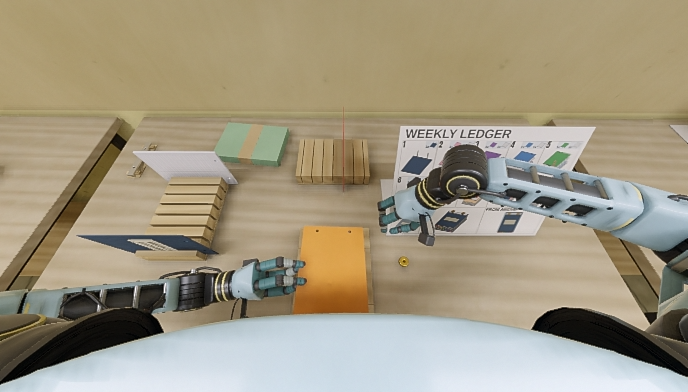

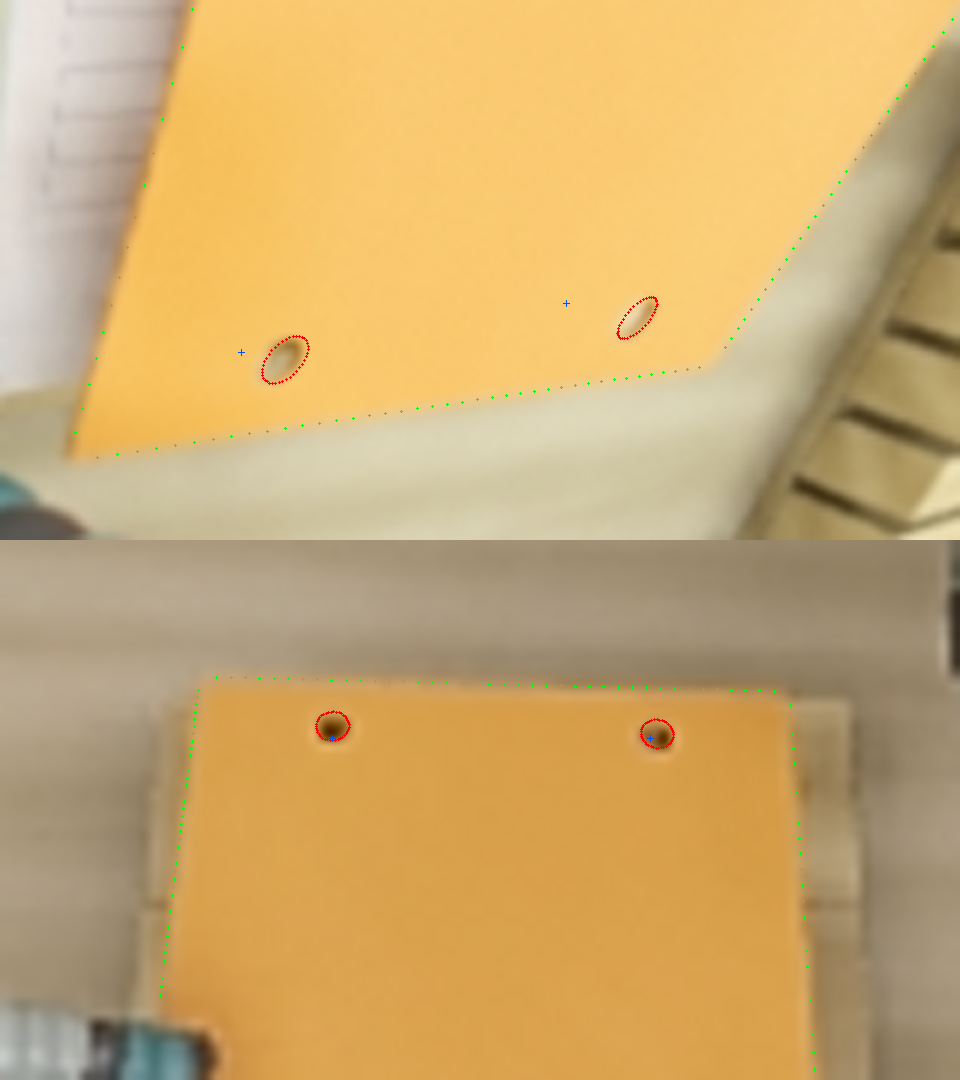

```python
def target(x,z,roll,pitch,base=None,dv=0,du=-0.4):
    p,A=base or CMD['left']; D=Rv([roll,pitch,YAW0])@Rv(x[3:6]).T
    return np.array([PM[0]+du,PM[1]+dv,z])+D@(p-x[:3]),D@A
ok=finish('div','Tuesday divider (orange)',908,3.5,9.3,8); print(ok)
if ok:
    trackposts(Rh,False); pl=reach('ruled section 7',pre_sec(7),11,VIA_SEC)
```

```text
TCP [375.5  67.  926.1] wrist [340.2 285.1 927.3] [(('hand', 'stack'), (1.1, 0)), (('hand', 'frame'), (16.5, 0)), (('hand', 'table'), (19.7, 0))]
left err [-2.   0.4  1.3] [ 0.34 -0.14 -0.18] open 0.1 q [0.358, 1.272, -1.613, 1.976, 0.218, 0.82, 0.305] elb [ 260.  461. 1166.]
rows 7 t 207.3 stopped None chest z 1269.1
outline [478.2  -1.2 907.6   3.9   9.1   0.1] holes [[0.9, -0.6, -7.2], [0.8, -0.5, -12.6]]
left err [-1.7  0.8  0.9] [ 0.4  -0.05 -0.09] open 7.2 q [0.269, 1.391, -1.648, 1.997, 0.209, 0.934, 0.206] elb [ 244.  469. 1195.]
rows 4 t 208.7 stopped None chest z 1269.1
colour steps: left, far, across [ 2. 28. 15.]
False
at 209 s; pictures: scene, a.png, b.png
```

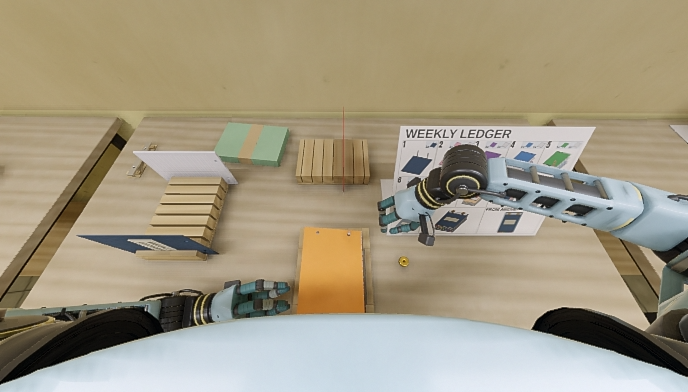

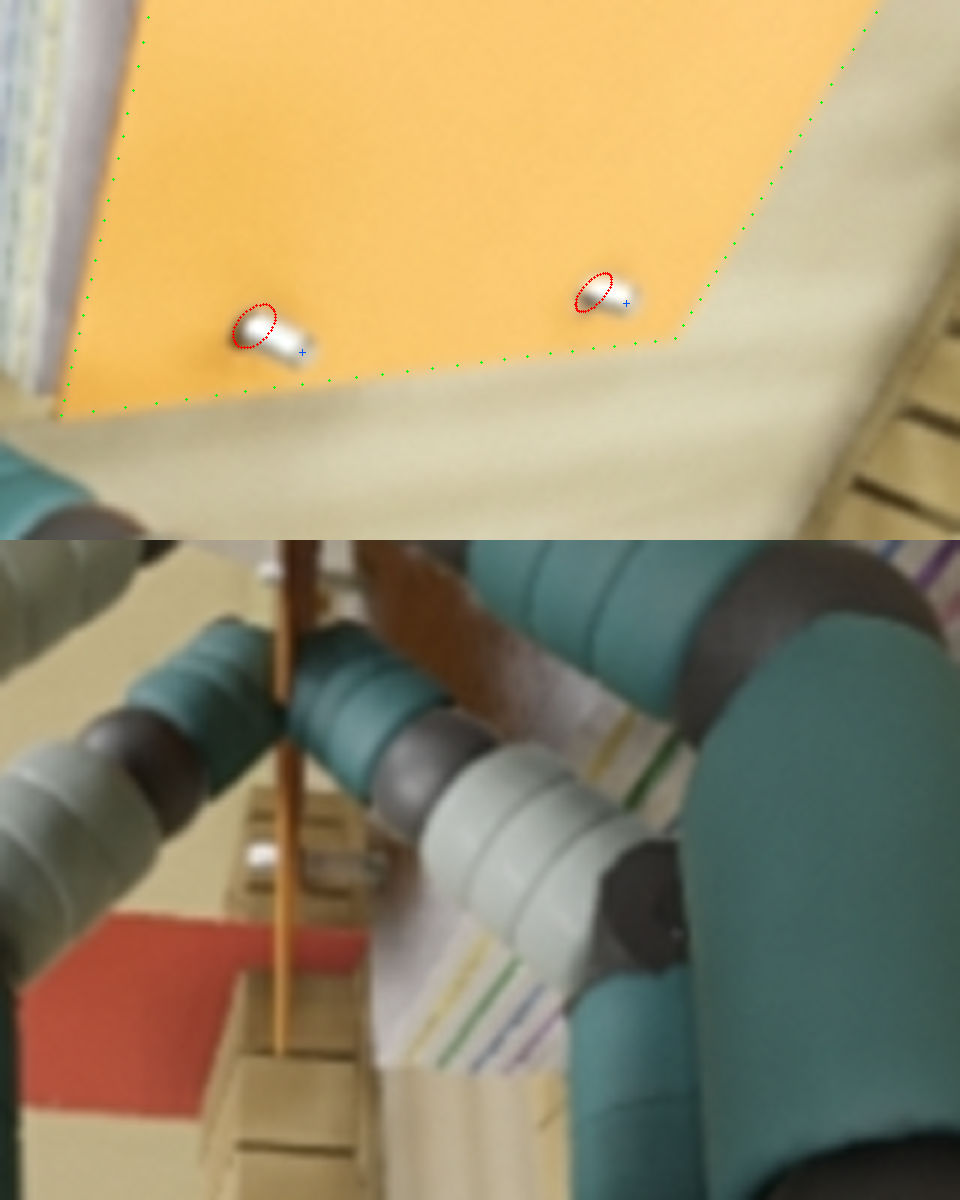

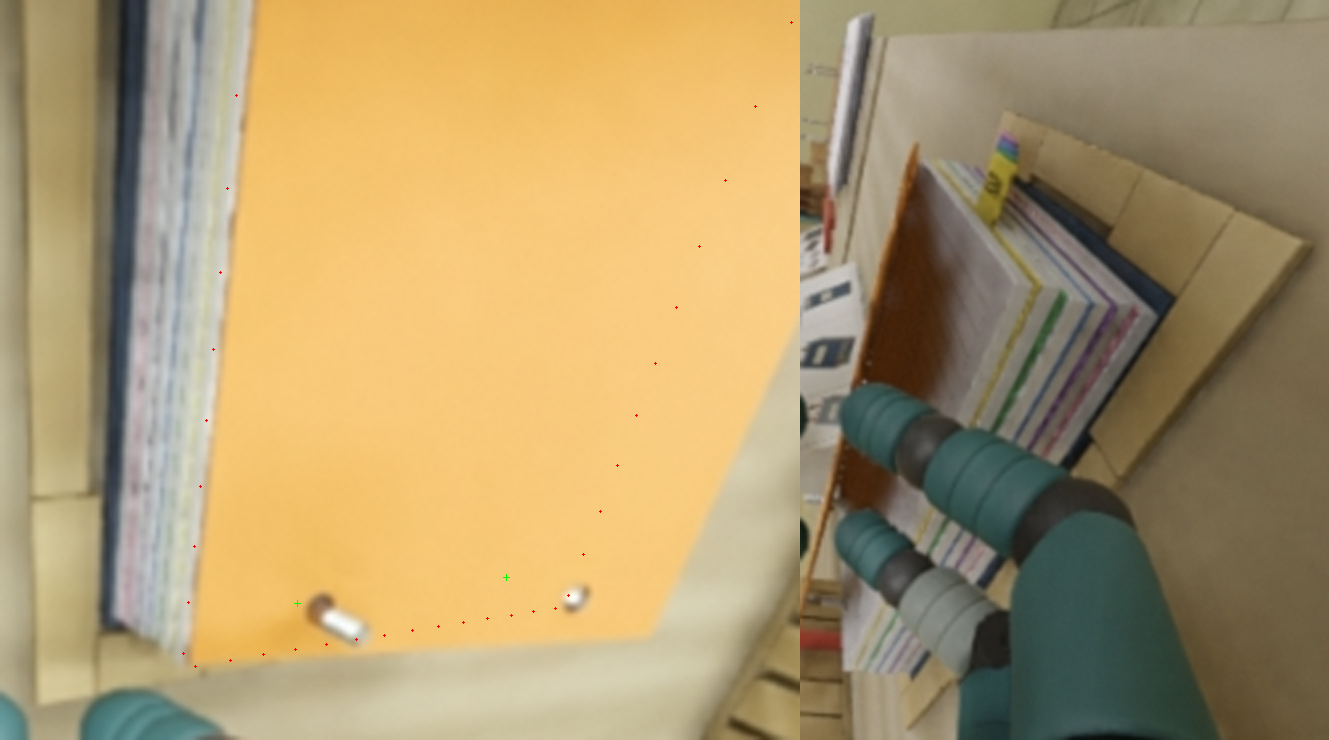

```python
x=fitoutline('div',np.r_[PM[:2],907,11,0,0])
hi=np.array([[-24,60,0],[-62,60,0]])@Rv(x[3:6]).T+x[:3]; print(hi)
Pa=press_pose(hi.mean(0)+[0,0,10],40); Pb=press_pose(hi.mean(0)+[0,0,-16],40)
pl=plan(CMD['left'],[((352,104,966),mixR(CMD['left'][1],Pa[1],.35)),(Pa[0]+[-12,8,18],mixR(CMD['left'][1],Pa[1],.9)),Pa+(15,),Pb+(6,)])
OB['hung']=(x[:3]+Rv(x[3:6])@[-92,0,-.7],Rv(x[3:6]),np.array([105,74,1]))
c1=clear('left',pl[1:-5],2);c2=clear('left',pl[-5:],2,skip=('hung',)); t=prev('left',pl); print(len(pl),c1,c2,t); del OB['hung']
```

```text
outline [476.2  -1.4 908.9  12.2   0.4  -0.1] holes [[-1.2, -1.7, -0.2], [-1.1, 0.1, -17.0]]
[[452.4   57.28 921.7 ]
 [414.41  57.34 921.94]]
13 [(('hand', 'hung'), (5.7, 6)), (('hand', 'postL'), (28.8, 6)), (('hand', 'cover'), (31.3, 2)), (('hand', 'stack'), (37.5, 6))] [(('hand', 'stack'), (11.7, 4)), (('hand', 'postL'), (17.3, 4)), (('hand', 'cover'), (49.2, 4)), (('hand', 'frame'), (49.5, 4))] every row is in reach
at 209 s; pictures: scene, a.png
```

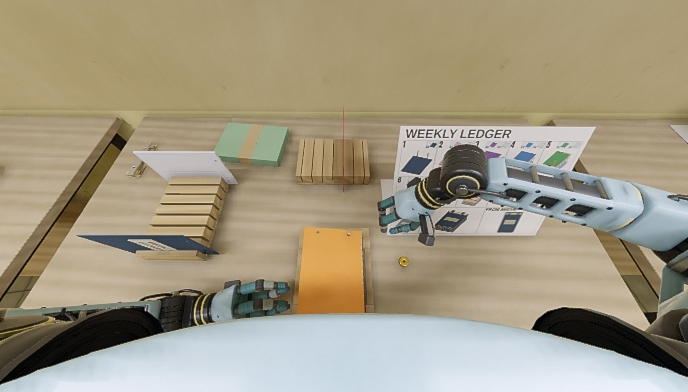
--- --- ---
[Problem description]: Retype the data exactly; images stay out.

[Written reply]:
```python
def target(x,z,roll,pitch,base=None,dv=0,du=-0.4):
    p,A=base or CMD['left']; D=Rv([roll,pitch,YAW0])@Rv(x[3:6]).T
    return np.array([PM[0]+du,PM[1]+dv,z])+D@(p-x[:3]),D@A
ok=finish('div','Tuesday divider (orange)',908,3.5,9.3,8); print(ok)
if ok:
    trackposts(Rh,False); pl=reach('ruled section 7',pre_sec(7),11,VIA_SEC)
```

```text
TCP [375.5  67.  926.1] wrist [340.2 285.1 927.3] [(('hand', 'stack'), (1.1, 0)), (('hand', 'frame'), (16.5, 0)), (('hand', 'table'), (19.7, 0))]
left err [-2.   0.4  1.3] [ 0.34 -0.14 -0.18] open 0.1 q [0.358, 1.272, -1.613, 1.976, 0.218, 0.82, 0.305] elb [ 260.  461. 1166.]
rows 7 t 207.3 stopped None chest z 1269.1
outline [478.2  -1.2 907.6   3.9   9.1   0.1] holes [[0.9, -0.6, -7.2], [0.8, -0.5, -12.6]]
left err [-1.7  0.8  0.9] [ 0.4  -0.05 -0.09] open 7.2 q [0.269, 1.391, -1.648, 1.997, 0.209, 0.934, 0.206] elb [ 244.  469. 1195.]
rows 4 t 208.7 stopped None chest z 1269.1
colour steps: left, far, across [ 2. 28. 15.]
False
at 209 s; pictures: scene, a.png, b.png
```




```python
x=fitoutline('div',np.r_[PM[:2],907,11,0,0])
hi=np.array([[-24,60,0],[-62,60,0]])@Rv(x[3:6]).T+x[:3]; print(hi)
Pa=press_pose(hi.mean(0)+[0,0,10],40); Pb=press_pose(hi.mean(0)+[0,0,-16],40)
pl=plan(CMD['left'],[((352,104,966),mixR(CMD['left'][1],Pa[1],.35)),(Pa[0]+[-12,8,18],mixR(CMD['left'][1],Pa[1],.9)),Pa+(15,),Pb+(6,)])
OB['hung']=(x[:3]+Rv(x[3:6])@[-92,0,-.7],Rv(x[3:6]),np.array([105,74,1]))
c1=clear('left',pl[1:-5],2);c2=clear('left',pl[-5:],2,skip=('hung',)); t=prev('left',pl); print(len(pl),c1,c2,t); del OB['hung']
```

```text
outline [476.2  -1.4 908.9  12.2   0.4  -0.1] holes [[-1.2, -1.7, -0.2], [-1.1, 0.1, -17.0]]
[[452.4   57.28 921.7 ]
 [414.41  57.34 921.94]]
13 [(('hand', 'hung'), (5.7, 6)), (('hand', 'postL'), (28.8, 6)), (('hand', 'cover'), (31.3, 2)), (('hand', 'stack'), (37.5, 6))] [(('hand', 'stack'), (11.7, 4)), (('hand', 'postL'), (17.3, 4)), (('hand', 'cover'), (49.2, 4)), (('hand', 'frame'), (49.5, 4))] every row is in reach
at 209 s; pictures: scene, a.png
```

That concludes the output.